Leader-Follower Consensus With Switching Topologies: An Analysis Inspired by Pigeon Hierarchies

Inspired by the interesting findings regarding the hierarchy and coordination of pigeons in Nagy et al. [Nature, 2010], we revisit the discrete-time leader-follower consensus problem with switching topologies. The purpose of this paper is to investigate the impact of hierarchical topologies and followers' self-loops on the convergence performance of leader-follower consensus, including the convergence rate and robustness to switching topologies. We first study the fixed topology case, and show that the followers converge to the leader's state in finite time if and only if each follower has no self-loops and the topology is hierarchical.
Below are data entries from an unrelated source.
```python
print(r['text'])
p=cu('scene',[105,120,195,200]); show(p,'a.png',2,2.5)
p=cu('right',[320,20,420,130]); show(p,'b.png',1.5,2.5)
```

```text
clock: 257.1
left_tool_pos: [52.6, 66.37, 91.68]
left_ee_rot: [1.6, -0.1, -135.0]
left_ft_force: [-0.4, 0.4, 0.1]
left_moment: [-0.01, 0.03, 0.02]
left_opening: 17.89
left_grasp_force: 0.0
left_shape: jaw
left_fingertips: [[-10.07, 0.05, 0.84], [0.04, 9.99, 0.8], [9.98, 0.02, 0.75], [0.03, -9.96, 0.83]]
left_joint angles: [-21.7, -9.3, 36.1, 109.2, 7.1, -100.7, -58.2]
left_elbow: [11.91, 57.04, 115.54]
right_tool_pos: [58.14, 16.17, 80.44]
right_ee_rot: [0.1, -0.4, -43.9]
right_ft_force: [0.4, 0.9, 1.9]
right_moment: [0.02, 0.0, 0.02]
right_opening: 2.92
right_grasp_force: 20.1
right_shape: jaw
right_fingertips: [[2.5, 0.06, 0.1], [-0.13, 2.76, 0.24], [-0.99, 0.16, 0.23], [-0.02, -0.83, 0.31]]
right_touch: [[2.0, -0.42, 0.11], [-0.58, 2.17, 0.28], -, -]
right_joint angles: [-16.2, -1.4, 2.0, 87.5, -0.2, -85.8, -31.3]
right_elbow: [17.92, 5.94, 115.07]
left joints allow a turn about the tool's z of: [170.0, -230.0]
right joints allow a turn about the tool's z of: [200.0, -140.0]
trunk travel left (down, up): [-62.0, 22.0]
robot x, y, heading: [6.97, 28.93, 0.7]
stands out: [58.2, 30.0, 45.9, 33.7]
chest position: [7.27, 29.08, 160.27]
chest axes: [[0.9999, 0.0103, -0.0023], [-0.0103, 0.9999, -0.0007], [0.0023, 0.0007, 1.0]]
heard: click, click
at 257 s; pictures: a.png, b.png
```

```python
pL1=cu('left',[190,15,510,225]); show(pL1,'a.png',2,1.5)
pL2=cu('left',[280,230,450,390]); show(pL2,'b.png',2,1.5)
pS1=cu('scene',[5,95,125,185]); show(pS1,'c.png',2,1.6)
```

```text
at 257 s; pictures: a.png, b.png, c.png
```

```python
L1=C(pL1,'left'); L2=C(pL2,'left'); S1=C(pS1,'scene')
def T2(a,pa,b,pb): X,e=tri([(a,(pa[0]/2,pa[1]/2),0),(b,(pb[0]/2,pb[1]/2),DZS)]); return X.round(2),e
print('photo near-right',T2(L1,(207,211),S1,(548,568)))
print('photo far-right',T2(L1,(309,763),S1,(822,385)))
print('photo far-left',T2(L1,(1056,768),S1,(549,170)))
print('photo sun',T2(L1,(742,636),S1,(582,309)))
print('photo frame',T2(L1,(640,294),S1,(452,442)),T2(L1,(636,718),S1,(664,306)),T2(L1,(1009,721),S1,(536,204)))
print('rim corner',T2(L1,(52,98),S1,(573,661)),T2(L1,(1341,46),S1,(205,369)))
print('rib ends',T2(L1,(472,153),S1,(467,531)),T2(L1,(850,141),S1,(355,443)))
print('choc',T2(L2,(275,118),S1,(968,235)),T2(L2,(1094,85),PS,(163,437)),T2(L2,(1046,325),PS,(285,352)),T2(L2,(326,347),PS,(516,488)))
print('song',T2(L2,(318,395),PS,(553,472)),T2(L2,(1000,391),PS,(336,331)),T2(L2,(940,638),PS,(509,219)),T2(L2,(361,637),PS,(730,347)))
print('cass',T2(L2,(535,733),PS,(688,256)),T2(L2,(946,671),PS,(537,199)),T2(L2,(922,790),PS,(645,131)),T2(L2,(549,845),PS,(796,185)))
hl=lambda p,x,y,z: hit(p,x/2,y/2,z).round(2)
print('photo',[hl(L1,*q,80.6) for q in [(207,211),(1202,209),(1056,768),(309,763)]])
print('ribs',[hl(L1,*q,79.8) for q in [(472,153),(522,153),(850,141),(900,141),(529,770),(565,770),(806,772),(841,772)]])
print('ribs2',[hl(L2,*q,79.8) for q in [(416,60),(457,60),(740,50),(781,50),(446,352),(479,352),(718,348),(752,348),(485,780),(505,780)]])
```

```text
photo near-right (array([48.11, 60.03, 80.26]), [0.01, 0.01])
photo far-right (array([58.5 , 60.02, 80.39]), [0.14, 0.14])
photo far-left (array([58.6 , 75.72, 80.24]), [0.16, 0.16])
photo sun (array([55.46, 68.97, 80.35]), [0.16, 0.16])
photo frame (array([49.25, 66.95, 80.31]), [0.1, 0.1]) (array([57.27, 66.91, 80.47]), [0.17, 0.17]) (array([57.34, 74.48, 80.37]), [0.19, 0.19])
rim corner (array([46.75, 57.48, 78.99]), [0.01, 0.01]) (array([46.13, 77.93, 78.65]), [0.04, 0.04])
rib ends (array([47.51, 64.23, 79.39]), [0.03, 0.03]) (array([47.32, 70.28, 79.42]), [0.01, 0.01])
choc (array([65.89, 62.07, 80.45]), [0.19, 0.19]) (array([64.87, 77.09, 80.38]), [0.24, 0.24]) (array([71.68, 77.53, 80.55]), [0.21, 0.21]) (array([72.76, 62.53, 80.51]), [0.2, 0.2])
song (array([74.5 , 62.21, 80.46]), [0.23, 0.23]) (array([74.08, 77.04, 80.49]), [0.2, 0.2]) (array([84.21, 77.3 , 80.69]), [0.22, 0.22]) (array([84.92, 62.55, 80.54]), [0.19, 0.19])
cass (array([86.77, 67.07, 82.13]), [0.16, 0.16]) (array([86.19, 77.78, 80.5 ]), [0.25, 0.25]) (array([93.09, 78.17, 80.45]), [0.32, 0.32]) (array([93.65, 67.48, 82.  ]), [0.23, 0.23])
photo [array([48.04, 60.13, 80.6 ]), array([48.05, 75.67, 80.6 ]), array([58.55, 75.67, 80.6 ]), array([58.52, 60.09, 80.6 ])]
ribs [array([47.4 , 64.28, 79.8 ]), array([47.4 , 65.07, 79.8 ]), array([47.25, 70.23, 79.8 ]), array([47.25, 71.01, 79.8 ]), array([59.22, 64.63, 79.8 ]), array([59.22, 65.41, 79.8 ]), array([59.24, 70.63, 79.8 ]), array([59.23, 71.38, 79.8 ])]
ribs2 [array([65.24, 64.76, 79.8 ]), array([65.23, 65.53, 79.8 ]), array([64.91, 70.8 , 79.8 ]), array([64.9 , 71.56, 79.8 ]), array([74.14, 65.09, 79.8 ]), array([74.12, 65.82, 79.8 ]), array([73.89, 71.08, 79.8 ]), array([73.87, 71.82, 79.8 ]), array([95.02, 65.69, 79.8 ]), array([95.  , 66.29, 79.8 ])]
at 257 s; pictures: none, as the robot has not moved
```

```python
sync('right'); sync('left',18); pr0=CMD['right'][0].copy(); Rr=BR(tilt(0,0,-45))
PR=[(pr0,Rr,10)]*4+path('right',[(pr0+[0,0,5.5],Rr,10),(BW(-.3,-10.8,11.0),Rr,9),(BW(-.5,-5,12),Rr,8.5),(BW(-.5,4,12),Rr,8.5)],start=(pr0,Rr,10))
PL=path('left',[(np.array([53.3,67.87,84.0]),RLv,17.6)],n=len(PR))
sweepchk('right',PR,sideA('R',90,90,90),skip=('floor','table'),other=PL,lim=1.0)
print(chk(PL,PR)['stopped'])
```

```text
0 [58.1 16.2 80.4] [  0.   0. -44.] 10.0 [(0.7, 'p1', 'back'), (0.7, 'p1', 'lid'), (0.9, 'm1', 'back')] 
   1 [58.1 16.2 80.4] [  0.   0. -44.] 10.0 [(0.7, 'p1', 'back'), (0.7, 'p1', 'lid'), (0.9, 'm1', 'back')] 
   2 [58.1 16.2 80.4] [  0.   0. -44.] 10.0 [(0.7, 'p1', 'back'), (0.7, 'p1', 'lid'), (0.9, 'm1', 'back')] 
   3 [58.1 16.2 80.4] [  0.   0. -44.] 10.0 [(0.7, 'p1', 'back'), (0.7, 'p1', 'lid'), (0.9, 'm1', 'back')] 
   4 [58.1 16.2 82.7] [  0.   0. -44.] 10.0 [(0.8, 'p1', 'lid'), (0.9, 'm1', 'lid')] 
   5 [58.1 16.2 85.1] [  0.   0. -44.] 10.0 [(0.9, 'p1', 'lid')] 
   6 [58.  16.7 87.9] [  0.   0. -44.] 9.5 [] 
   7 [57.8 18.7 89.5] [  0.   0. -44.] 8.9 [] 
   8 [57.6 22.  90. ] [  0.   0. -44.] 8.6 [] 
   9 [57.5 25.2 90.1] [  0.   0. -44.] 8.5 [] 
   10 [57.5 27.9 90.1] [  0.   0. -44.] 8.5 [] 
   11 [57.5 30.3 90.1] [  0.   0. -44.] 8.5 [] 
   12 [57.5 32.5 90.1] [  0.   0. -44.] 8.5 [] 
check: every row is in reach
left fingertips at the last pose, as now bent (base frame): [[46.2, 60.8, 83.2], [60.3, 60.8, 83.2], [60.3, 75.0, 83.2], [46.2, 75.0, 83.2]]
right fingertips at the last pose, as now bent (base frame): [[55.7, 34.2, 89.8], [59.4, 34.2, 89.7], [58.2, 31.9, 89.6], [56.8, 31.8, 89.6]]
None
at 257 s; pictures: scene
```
However, we show via counterexample, that leader-follower consensus may not be achieved when some followers have no self-loops and the topology is switching; even if each interaction graph has a spanning tree rooted at the leader. With the aid of binary relation theory, we further develop a new approach to present a novel sufficient condition for leader-follower consensus with switching topologies and with some followers having no self-loops. We prove that when no followers have self-loops and the same hierarchical organization is kept under the switching topologies, then the fastest rate of convergence in leader-follower consensus can be achieved; even in the presence of complex dynamic topologies. This is consistent with the natural phenomena found in pigeons by Nagy et al.